Tras el 26J el camino ordenado parecía despejado tanto por la terquedad y el hastío del electorado (que hacen suponer que tantas veces como sea convocado dejará un puzzle parecido) como por la urgencia con la que nos tienen que asestar los recortes vitales que conllevarán esos 15.000 millones de euros. Que Rajoy pusiera una ministra al frente del Congreso cuando ya perdió a Soria y no tiene capacidad de nombrar nuevos ministros evidencia que ese plan de lograr una investidura en breve era sincero.

Pero de nuevo fracasan. No ayuda, desde luego, que el PP tenga cada día un escándalo mayor, cualquiera de los cuales conduciría a una asociación ordinaria a la disolución: no ponen fácil que les dé el gobierno nadie que pretenda volver a pedir el voto a ciudadanos mínimamente escrupulosos. El parche Ciudadanos a duras penas se mantiene en juego pero desde la irrelevancia real. Su concurso es meramente estético pues si pasa de la abstención al sí hará más sencilla la rendición del PSOE, pero nada más: la utilidad de Ciudadanos ha sido mantener a los partidos más corruptos en el poder autonómico, recoger una parte de la sangría de votos del PP y del PSOE para evitar que cayera en malos lugares y esperar que cuando suceda la upeydización esos votos vuelvan a casa.

El PP y Ciudadanos no están funcionando bien, pero el colapso real del continuismo está en otro lado.

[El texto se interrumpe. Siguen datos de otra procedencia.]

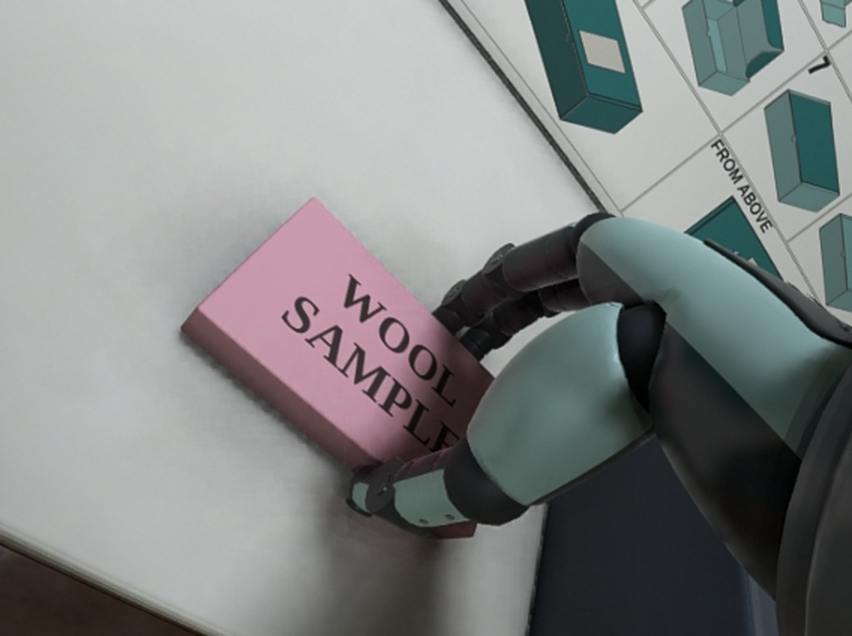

El PSOE sufre una parálisis absoluta. Más pendiente de su crisis interna, de su inminente Congreso y de la batalla por mandar a Sánchez a la Historia, nadie del PSOE (salvo quienes ya están fuera del juego) puede impulsar la vía de orden: dar el gobierno a Rajoy y su partido procesado.

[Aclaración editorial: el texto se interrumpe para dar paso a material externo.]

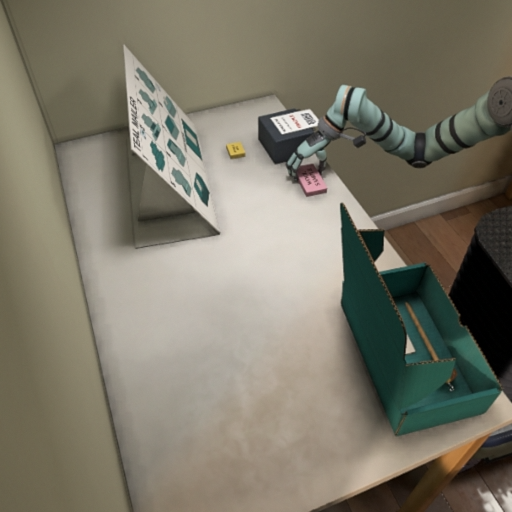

El otro motivo del colapso es que tres de las cuatro mayores fuerzas políticas habían decidido proscribir todo diálogo con el artista antes conocido como CDC y ERC, lo cual obligaba a conseguir 175 diputados sobre 350 pero excluyendo a 17 de los posibles 175. Felizmente la falta de escrúpulos del PP, Ciudadanos y CDC han roto este bloqueo: el único avance de todos estos meses es que ya se puede hablar con ellos sin ser un rompeEspañas.

Sólo hay tres alternativas y las consecuencias de dos de ellas son un previsible desastre. Las terceras elecciones serían un disparate y la permanencia en el gobierno del partido procesado, estructuralmente corrupto y que nos ha asestado tantos recortes sociales y democráticos en tan poco tiempo sería un suicidio para el país. Queda la posibilidad de un gobierno liderado por el PSOE que sería más precario por su situación orgánica como partido que por los apoyos parlamentarios que podría tener para la investidura y al que las exigencias de los otros partidos para poder sacar adelante leyes y presupuestos ayudarían a no ser el PSOE rendido a poderes ilegítimos que tantas veces hemos sufrido.

No sería una gran noticia un gobierno del PSOE ni de Pedro Sánchez: intentamos un gobierno de cambio real, que apostara valiente y sinceramente por la democracia, sin más ataduras la soberanía popular y el cumplimiento efectivo de todos los derechos humanos. Pero más allá de las razonables aspiraciones,  las cartas que se repartieron el 26J dan sólo esas tres opciones. Falta que, tras el fracaso reincidente de Rajoy hoy, Pedro Sánchez tenga el coraje, esta vez sincero, de intentar apoyarse en la mayoría parlamentaria que quiere mejorar este país.

No atreverse sería entregar a nuestro país a opciones desastrosas y evitables, sería traicionar a nuestro país. Lo nuevo no ha acabado de nacer, pero hay que ir enterrando lo más putrefacto de lo viejo  para evitar que surjan monstruos. Y para eso sí tenemos cartas.